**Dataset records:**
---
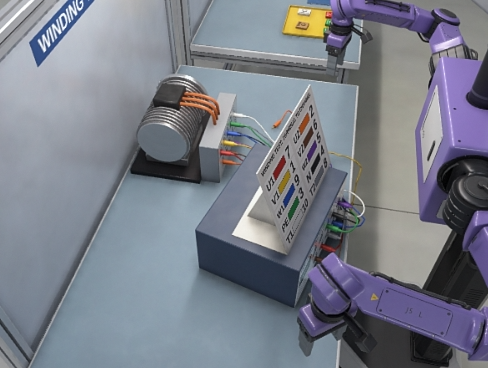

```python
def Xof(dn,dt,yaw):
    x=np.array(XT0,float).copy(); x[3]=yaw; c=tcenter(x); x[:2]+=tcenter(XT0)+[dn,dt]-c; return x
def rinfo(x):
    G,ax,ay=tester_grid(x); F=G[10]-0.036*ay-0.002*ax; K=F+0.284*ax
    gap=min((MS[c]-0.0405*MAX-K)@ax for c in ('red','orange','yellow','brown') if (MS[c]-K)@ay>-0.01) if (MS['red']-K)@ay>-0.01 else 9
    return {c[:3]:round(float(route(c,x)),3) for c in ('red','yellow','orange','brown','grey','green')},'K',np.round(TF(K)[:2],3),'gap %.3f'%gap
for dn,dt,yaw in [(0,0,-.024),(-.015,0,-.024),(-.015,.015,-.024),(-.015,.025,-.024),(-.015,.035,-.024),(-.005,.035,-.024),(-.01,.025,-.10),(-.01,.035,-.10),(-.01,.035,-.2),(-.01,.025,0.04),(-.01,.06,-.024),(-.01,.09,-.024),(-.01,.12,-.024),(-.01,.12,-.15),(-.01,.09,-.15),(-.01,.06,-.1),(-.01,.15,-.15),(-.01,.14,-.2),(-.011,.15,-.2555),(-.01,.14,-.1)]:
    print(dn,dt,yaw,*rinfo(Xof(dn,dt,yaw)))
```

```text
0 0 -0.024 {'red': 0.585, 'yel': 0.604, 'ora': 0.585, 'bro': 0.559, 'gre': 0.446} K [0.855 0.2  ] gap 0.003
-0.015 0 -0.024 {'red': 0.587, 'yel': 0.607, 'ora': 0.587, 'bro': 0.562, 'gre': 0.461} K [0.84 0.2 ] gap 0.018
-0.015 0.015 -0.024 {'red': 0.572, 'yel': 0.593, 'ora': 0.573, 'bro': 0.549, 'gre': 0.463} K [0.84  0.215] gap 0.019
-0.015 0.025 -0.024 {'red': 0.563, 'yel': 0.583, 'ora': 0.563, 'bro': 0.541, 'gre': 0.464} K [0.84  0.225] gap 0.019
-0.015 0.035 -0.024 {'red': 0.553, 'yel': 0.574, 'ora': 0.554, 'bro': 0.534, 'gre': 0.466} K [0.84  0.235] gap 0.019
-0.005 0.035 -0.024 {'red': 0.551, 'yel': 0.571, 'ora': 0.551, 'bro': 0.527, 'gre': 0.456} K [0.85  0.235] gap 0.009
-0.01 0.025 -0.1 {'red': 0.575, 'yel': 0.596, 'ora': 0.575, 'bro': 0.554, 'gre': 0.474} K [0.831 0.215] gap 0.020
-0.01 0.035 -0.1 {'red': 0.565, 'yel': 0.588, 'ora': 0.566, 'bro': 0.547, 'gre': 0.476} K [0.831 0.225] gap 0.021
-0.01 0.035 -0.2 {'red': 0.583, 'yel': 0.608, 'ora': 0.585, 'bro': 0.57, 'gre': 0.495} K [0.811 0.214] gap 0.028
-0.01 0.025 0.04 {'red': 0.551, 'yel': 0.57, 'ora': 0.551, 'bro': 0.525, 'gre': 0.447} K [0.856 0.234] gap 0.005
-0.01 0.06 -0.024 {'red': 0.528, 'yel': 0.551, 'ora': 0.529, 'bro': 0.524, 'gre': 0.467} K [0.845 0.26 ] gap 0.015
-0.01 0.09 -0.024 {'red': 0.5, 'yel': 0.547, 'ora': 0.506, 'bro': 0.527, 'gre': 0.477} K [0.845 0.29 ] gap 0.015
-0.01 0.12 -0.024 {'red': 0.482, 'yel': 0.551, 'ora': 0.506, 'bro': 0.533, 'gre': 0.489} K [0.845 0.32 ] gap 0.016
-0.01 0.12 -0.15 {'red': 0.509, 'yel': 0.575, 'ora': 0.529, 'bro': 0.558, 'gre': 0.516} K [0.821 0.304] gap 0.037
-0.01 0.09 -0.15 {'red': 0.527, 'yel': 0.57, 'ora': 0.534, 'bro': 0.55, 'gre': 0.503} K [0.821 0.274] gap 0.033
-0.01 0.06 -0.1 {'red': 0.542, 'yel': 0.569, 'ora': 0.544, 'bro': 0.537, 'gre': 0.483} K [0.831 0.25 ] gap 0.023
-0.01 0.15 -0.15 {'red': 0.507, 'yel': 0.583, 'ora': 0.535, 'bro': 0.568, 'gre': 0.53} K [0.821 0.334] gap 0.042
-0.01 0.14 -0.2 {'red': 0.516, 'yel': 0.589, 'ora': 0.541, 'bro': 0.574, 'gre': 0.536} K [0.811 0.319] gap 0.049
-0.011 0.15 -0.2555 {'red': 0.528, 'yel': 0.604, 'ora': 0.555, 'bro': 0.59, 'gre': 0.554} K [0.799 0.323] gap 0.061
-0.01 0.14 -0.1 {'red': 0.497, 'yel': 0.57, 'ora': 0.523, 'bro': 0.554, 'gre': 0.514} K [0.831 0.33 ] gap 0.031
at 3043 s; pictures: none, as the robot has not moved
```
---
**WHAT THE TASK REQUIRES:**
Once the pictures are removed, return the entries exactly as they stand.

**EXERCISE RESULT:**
```python
def Xof(dn,dt,yaw):
    x=np.array(XT0,float).copy(); x[3]=yaw; c=tcenter(x); x[:2]+=tcenter(XT0)+[dn,dt]-c; return x
def rinfo(x):
    G,ax,ay=tester_grid(x); F=G[10]-0.036*ay-0.002*ax; K=F+0.284*ax
    gap=min((MS[c]-0.0405*MAX-K)@ax for c in ('red','orange','yellow','brown') if (MS[c]-K)@ay>-0.01) if (MS['red']-K)@ay>-0.01 else 9
    return {c[:3]:round(float(route(c,x)),3) for c in ('red','yellow','orange','brown','grey','green')},'K',np.round(TF(K)[:2],3),'gap %.3f'%gap
for dn,dt,yaw in [(0,0,-.024),(-.015,0,-.024),(-.015,.015,-.024),(-.015,.025,-.024),(-.015,.035,-.024),(-.005,.035,-.024),(-.01,.025,-.10),(-.01,.035,-.10),(-.01,.035,-.2),(-.01,.025,0.04),(-.01,.06,-.024),(-.01,.09,-.024),(-.01,.12,-.024),(-.01,.12,-.15),(-.01,.09,-.15),(-.01,.06,-.1),(-.01,.15,-.15),(-.01,.14,-.2),(-.011,.15,-.2555),(-.01,.14,-.1)]:
    print(dn,dt,yaw,*rinfo(Xof(dn,dt,yaw)))
```

```text
0 0 -0.024 {'red': 0.585, 'yel': 0.604, 'ora': 0.585, 'bro': 0.559, 'gre': 0.446} K [0.855 0.2  ] gap 0.003
-0.015 0 -0.024 {'red': 0.587, 'yel': 0.607, 'ora': 0.587, 'bro': 0.562, 'gre': 0.461} K [0.84 0.2 ] gap 0.018
-0.015 0.015 -0.024 {'red': 0.572, 'yel': 0.593, 'ora': 0.573, 'bro': 0.549, 'gre': 0.463} K [0.84  0.215] gap 0.019
-0.015 0.025 -0.024 {'red': 0.563, 'yel': 0.583, 'ora': 0.563, 'bro': 0.541, 'gre': 0.464} K [0.84  0.225] gap 0.019
-0.015 0.035 -0.024 {'red': 0.553, 'yel': 0.574, 'ora': 0.554, 'bro': 0.534, 'gre': 0.466} K [0.84  0.235] gap 0.019
-0.005 0.035 -0.024 {'red': 0.551, 'yel': 0.571, 'ora': 0.551, 'bro': 0.527, 'gre': 0.456} K [0.85  0.235] gap 0.009
-0.01 0.025 -0.1 {'red': 0.575, 'yel': 0.596, 'ora': 0.575, 'bro': 0.554, 'gre': 0.474} K [0.831 0.215] gap 0.020
-0.01 0.035 -0.1 {'red': 0.565, 'yel': 0.588, 'ora': 0.566, 'bro': 0.547, 'gre': 0.476} K [0.831 0.225] gap 0.021
-0.01 0.035 -0.2 {'red': 0.583, 'yel': 0.608, 'ora': 0.585, 'bro': 0.57, 'gre': 0.495} K [0.811 0.214] gap 0.028
-0.01 0.025 0.04 {'red': 0.551, 'yel': 0.57, 'ora': 0.551, 'bro': 0.525, 'gre': 0.447} K [0.856 0.234] gap 0.005
-0.01 0.06 -0.024 {'red': 0.528, 'yel': 0.551, 'ora': 0.529, 'bro': 0.524, 'gre': 0.467} K [0.845 0.26 ] gap 0.015
-0.01 0.09 -0.024 {'red': 0.5, 'yel': 0.547, 'ora': 0.506, 'bro': 0.527, 'gre': 0.477} K [0.845 0.29 ] gap 0.015
-0.01 0.12 -0.024 {'red': 0.482, 'yel': 0.551, 'ora': 0.506, 'bro': 0.533, 'gre': 0.489} K [0.845 0.32 ] gap 0.016
-0.01 0.12 -0.15 {'red': 0.509, 'yel': 0.575, 'ora': 0.529, 'bro': 0.558, 'gre': 0.516} K [0.821 0.304] gap 0.037
-0.01 0.09 -0.15 {'red': 0.527, 'yel': 0.57, 'ora': 0.534, 'bro': 0.55, 'gre': 0.503} K [0.821 0.274] gap 0.033
-0.01 0.06 -0.1 {'red': 0.542, 'yel': 0.569, 'ora': 0.544, 'bro': 0.537, 'gre': 0.483} K [0.831 0.25 ] gap 0.023
-0.01 0.15 -0.15 {'red': 0.507, 'yel': 0.583, 'ora': 0.535, 'bro': 0.568, 'gre': 0.53} K [0.821 0.334] gap 0.042
-0.01 0.14 -0.2 {'red': 0.516, 'yel': 0.589, 'ora': 0.541, 'bro': 0.574, 'gre': 0.536} K [0.811 0.319] gap 0.049
-0.011 0.15 -0.2555 {'red': 0.528, 'yel': 0.604, 'ora': 0.555, 'bro': 0.59, 'gre': 0.554} K [0.799 0.323] gap 0.061
-0.01 0.14 -0.1 {'red': 0.497, 'yel': 0.57, 'ora': 0.523, 'bro': 0.554, 'gre': 0.514} K [0.831 0.33 ] gap 0.031
at 3043 s; pictures: none, as the robot has not moved
```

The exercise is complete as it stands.